Pakistan’s federal minister for information and broadcasting, Attaullah Tarar, claimed the strikes on Friday in Kabul, Paktia, and Kandahar killed 133 Afghan Taliban officials and wounded more than 200, with further possible casualties.

Pakistan’s prime minister Shehbaz Sharif said Friday that his country’s armed forces could “crush” aggressors, while the country’s defence minister has proclaimed “open war”.

In a post on X Friday, defence minister Khawaja Mohammad Asif said that Pakistan had hoped for peace in Afghanistan after the withdrawal of Nato forces and expected the Taliban to focus on the welfare of the Afghan people and regional stability.

Instead, he alleged, the Taliban had gathered militants from around the world and begun “exporting terrorism.”

“Our patience has now run out. Now it is open war between us,” he said.

Afghanistan’s defence ministry said that 55 Pakistani soldiers had been killed in the border clashes on Thursday, with some bodies taken into Afghanistan, including several “captured alive”. It said eight Afghan soldiers were reported killed, with 11 others wounded.
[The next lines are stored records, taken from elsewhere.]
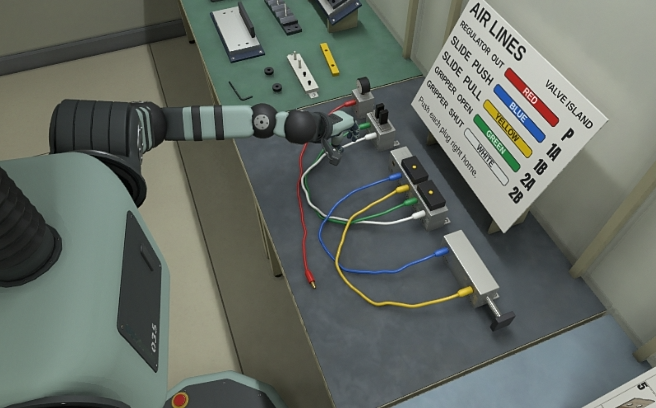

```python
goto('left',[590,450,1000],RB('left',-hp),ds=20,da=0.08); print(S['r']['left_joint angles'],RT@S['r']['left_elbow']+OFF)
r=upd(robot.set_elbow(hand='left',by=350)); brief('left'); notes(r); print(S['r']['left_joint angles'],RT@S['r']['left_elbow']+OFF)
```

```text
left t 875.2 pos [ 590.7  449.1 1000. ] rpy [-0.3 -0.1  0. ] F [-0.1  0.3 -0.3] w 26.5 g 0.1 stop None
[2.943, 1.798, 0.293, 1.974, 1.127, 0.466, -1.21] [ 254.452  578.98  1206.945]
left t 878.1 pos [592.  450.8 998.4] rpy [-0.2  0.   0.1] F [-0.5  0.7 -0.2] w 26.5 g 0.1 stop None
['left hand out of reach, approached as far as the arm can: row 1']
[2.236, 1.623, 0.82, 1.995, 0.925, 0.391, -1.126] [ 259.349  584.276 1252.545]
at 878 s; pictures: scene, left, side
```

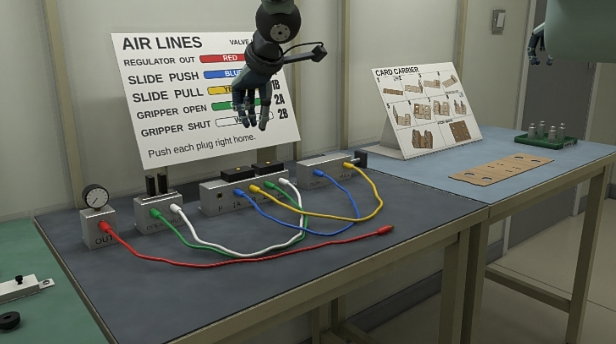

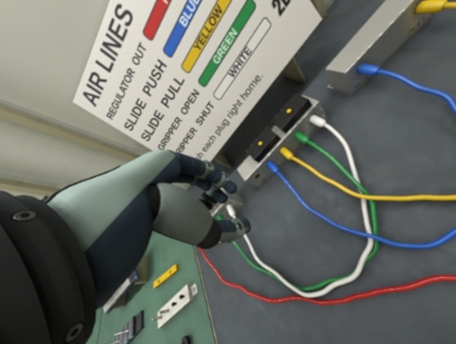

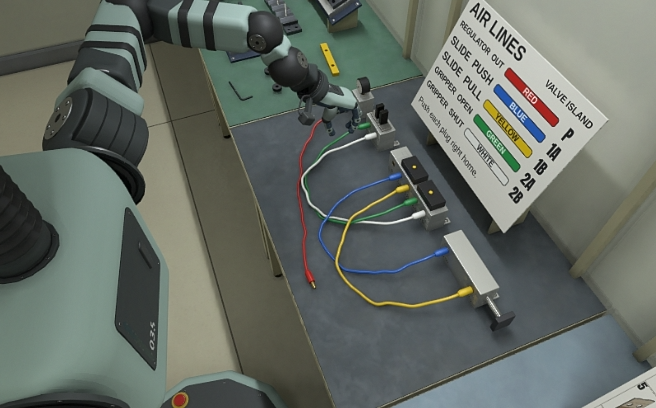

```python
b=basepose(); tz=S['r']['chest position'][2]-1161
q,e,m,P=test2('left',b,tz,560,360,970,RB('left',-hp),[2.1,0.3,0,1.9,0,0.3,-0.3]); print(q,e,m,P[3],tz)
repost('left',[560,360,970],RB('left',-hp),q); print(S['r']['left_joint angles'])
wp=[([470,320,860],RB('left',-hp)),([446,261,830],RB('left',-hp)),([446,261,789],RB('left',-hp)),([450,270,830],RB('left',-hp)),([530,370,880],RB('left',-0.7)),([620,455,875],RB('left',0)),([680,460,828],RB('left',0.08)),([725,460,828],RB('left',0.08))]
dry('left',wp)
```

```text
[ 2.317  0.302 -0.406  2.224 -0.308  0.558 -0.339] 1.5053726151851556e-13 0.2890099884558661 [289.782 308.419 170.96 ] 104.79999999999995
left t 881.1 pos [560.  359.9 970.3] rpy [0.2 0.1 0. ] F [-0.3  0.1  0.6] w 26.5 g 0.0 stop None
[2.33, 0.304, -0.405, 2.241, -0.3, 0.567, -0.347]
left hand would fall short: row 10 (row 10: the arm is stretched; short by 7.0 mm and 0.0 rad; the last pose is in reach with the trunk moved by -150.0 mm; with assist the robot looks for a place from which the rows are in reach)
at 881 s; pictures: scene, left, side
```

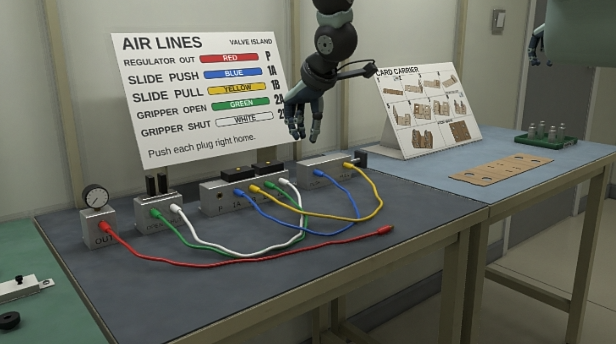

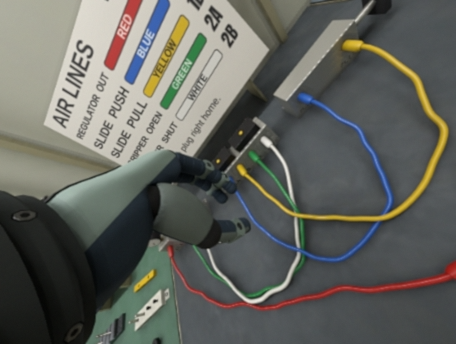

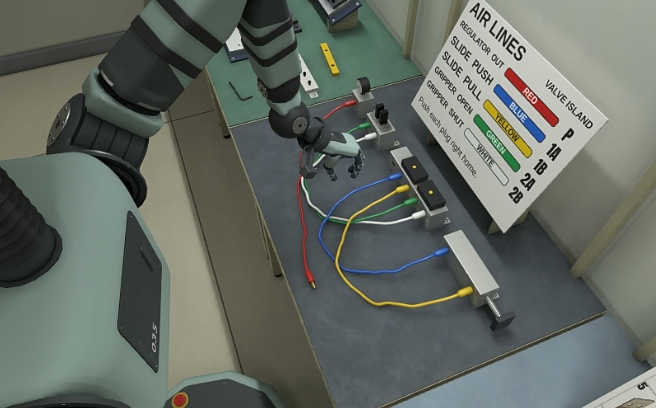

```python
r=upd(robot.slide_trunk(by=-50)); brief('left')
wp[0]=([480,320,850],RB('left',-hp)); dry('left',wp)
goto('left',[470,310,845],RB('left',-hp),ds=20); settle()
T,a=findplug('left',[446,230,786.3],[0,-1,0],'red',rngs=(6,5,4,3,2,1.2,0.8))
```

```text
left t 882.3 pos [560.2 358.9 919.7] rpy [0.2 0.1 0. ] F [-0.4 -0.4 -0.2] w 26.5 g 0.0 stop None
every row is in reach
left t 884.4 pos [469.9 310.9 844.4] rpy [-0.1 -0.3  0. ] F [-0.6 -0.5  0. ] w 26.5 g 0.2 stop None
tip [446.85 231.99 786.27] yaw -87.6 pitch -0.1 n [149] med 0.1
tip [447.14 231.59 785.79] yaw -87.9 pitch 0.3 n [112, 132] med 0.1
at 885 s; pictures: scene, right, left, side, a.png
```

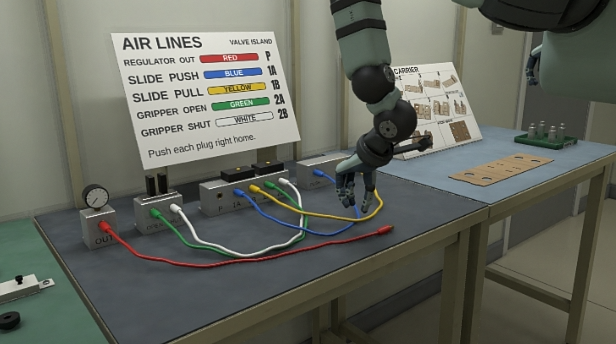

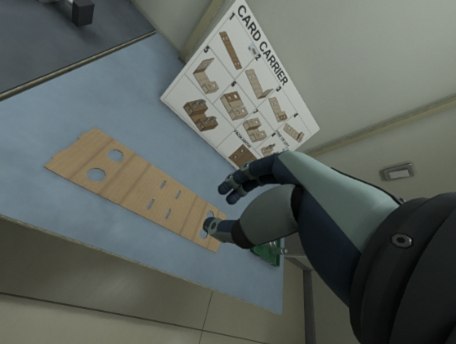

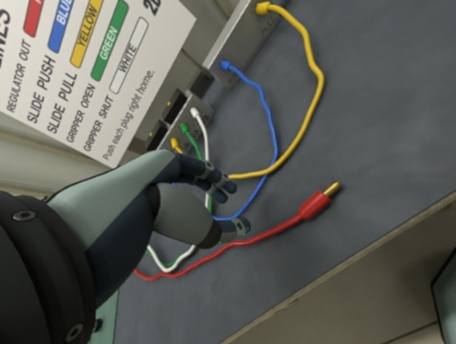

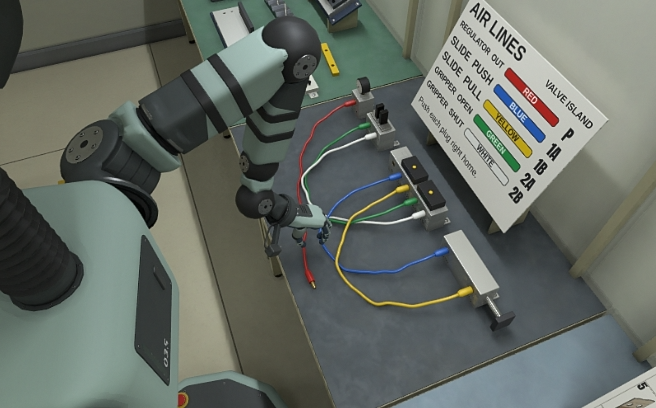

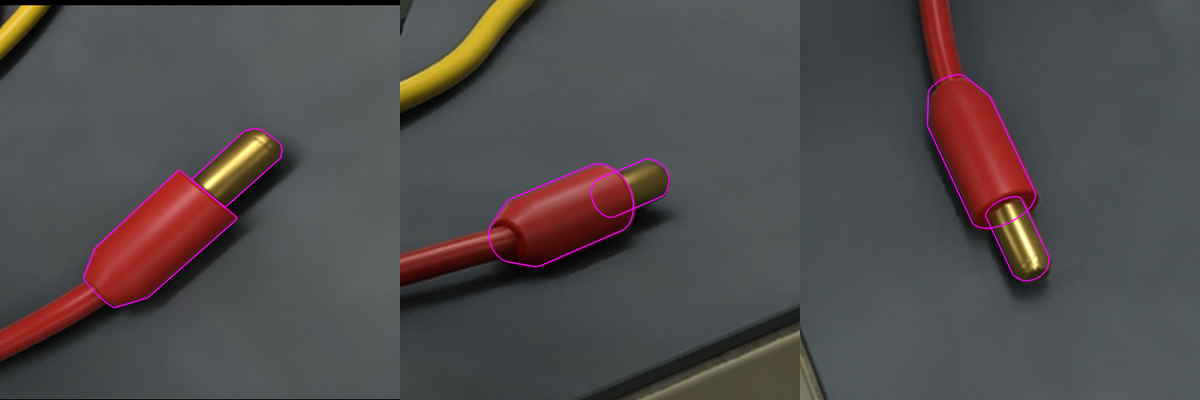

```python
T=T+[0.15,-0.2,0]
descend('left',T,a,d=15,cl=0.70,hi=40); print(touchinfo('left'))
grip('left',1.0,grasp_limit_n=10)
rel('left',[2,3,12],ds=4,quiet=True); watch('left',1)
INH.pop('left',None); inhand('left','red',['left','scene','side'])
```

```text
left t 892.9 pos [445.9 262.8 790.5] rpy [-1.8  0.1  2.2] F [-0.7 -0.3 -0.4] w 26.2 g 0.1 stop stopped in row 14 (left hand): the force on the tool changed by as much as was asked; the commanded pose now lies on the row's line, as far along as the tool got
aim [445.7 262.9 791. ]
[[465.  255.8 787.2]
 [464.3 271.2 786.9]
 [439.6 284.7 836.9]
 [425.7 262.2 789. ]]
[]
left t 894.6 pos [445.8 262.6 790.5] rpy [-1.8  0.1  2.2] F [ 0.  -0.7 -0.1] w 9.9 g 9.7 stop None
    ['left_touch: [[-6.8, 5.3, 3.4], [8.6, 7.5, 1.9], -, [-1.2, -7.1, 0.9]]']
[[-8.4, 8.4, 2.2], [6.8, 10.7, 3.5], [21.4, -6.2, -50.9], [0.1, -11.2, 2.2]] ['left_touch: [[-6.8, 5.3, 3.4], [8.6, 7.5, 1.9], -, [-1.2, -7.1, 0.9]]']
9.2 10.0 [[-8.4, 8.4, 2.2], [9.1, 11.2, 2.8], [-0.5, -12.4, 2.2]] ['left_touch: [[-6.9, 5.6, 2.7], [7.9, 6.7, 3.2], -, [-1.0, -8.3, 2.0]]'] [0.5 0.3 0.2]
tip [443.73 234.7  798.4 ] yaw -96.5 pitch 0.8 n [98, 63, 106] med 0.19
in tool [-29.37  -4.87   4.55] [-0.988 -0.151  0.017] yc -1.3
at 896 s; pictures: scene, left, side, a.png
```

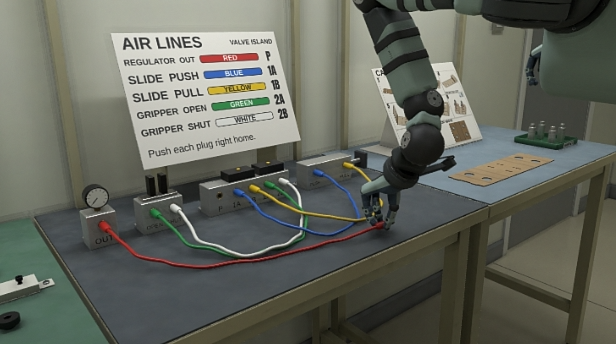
The ministry reported the destruction of 19 Pakistani army posts and two bases.

Mosharraf Ali Zaidi, spokesperson for Pakistan’s prime minister Shehbaz Sharif, previously denied that any Pakistani soldiers had been captured.

Relations between the neighbours have plunged in recent months, with land border crossings largely shut since deadly fighting in October that killed more than 70 people on both sides.

Islamabad accuses Afghanistan of failing to act against militant groups that carry out attacks in Pakistan, which the Taliban government denies.

The UN secretary-general, António Guterres, urged both sides to protect civilians as required under international law and “to continue to seek to resolve any differences through diplomacy,” UN spokesperson Stephane Dujarric said.

Commenting on the Friday airstrikes, Pakistan’s interior minister Mohsin Naqvi said the strikes on Afghanistan were a “befitting response”.

Afghanistan said its military launched its attack across the border into Pakistan late on Thursday in retaliation for deadly Pakistani airstrikes on Afghan border areas on Sunday.

Efforts to produce a lasting agreement between the two nations has failed, with negotiations and an initial ceasefire brokered by Qatar and Turkey in October looking increasingly shaky.

Pakistan and Afghanistan share a 2,611km-long border known as the Durand Line, which Afghanistan has not formally recognised.

Afghan authorities were evacuating a refugee camp near the Torkham border crossing after several refugees were wounded and 13 civilians, including women and children, killed, authorities said.

On the Pakistani side of the border, local police said residents were also evacuating to safer areas, while some Afghan refugees who had been waiting to cross back into Afghanistan were also moved to secure locations.

Tension has been high between the two neighbours for months, with deadly border clashes in October killing dozens of soldiers, civilians and suspected militants. The violence followed explosions in Kabul that Afghan officials blamed on Pakistan. Islamabad, at the time, conducted strikes deep inside Afghanistan to target militant hideouts.